It is 100 days since Boris Johnson won a Conservative ballot box victory on a scale not seen since the days of Margaret Thatcher.
Here he was, a prime minister with the parliamentary majority to match his ambition to build a post-Brexit utopia of better infrastructure across Britain and opportunity for all over his five-year term.
Instead he finds himself fighting an invisible enemy that is tearing apart the nation’s economy, society and its health. The decisions he takes as prime minister on a daily basis will help determine how many of his citizens live or die.
He will be tested like no other leader since Sir Winston Churchill was during the Second World War. How he carries the country through this crisis will define his leadership and determine his legacy.
“I think it’s going to be hell,” is how Sir Nicholas Soames, former Conservative MP and Churchill’s grandson described the prime minister’s predicament to me. “It must be horrific and he must be exhausted.
“But as my grandpa used to say ‘if you have a bear in your bedroom it’s not a matter of speculation’ – you’ve just got to deal with what’s facing you as well as you can.”
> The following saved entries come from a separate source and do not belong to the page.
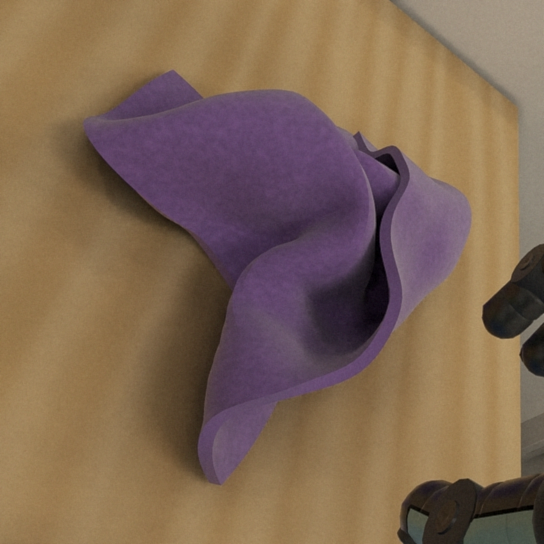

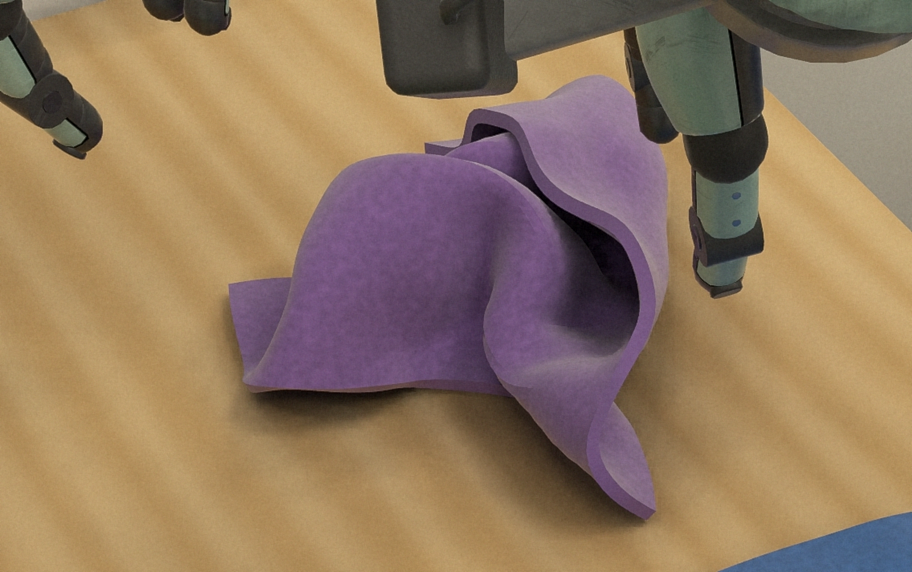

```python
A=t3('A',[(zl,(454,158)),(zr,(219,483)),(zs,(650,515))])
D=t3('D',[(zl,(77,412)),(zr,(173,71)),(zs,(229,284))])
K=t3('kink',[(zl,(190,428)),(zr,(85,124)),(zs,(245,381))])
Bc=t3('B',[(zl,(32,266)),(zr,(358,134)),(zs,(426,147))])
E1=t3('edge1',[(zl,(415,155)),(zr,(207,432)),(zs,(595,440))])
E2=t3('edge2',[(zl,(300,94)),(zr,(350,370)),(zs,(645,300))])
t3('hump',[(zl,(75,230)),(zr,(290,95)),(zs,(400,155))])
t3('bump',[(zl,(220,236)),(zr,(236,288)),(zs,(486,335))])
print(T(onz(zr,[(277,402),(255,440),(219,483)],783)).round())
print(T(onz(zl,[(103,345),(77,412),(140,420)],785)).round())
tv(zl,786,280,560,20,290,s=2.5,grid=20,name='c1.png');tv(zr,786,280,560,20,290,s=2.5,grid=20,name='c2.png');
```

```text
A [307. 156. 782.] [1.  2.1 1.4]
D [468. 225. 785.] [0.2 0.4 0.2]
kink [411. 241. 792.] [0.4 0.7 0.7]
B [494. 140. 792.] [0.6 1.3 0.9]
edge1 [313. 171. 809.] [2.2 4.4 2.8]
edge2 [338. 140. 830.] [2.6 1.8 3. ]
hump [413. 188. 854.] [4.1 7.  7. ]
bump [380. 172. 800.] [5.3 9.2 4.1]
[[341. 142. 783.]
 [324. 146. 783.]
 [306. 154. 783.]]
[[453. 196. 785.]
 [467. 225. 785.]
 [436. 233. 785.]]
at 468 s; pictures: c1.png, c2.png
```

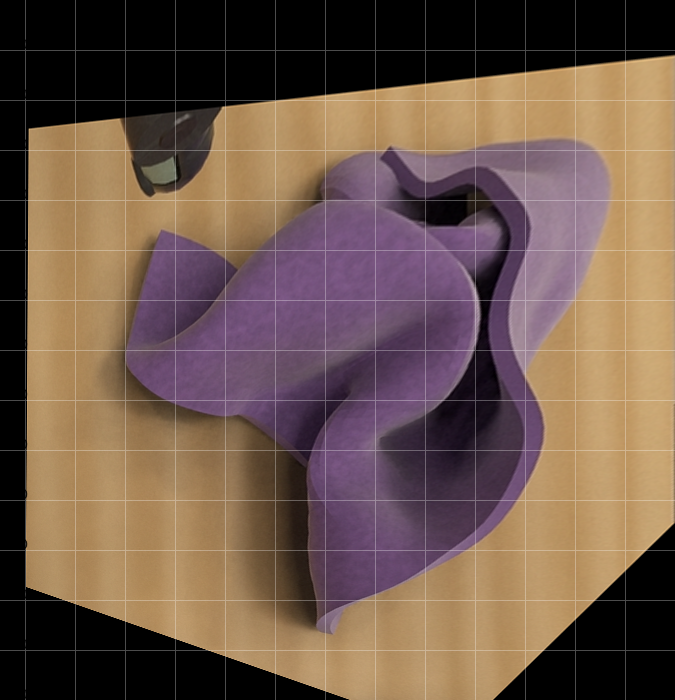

And so far, as economic confidence has fallen through the floor and anxiety levels ratcheted up, the country has got behind their prime minister, with 59 per cent of the public saying they believed the government was handling the crisis well, according to a YouGov/Sky News poll released on Friday.
The daily press conferences he fronts, flanked by his unflappable chief medical officer Chris Whitty and Chief Scientific Adviser Sir Patrick Vallance, has become the bread and butter of a nation starving for information about this epidemic.
The scale and pace of change is bewildering and the public are clamouring for information and answers. Civil servants, health care workers, scientists, government advisers, ministers, everyone is scrambling to try to gear up for a crisis that is out-running all of us.
Mistakes will be made, information will be miscommunicated, areas that need attention will be overlooked.
And the figurehead for all of the anxiety, the suffering, the frustration, the grief, is Mr Johnson; it is a huge weight for anyone to bear.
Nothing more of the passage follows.